Dampak dominasi industri PV Tiongkok dirasakan di seluruh Eropa, dan kebangkrutan Exasun hanyalah salah satu dari banyak korban jiwa dalam beberapa tahun terakhir. Industri tenaga surya Eropa kesulitan untuk tetap kompetitif dalam menghadapi masuknya produk PV Tiongkok. Penting bagi produsen di Eropa untuk menemukan cara mengurangi biaya dan meningkatkan efisiensi operasional tanpa mengorbankan kualitas atau inovasi.

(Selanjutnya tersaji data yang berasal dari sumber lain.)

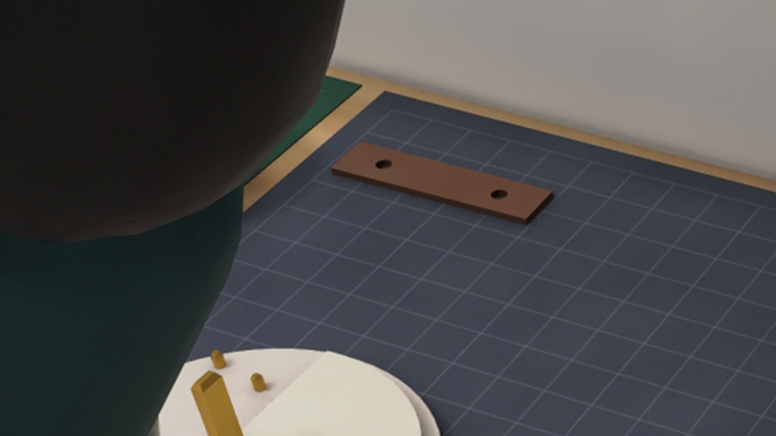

Salah satu solusi potensial untuk masalah ini adalah kolaborasi dan kerja sama yang lebih besar antara industri tenaga surya Tiongkok dan Eropa. Kolaborasi tersebut dapat berfokus pada pengembangan teknologi dan metode produksi baru yang bermanfaat bagi kedua kawasan, serta berbagi pengetahuan dan keahlian. Selain itu, pemerintah Eropa harus mempertimbangkan investasi dalam pengembangan industri PV di wilayah yang mungkin merupakan sumber produksi yang layak, seperti Afrika dan Timur Tengah.
Kesimpulannya, kebangkrutan Exasun menjadi tanda peringatan bagi industri tenaga surya di Eropa. Namun, penting untuk mengatasi masalah ini dengan perspektif positif dan proaktif, mencari solusi melalui kolaborasi dan inovasi. Pembagian kerja global yang wajar sangat penting bagi keberhasilan dan keberlanjutan industri tenaga surya, sehingga memastikan bahwa semua wilayah dapat memperoleh manfaat dari peluang yang diberikan oleh pasar yang sedang berkembang ini.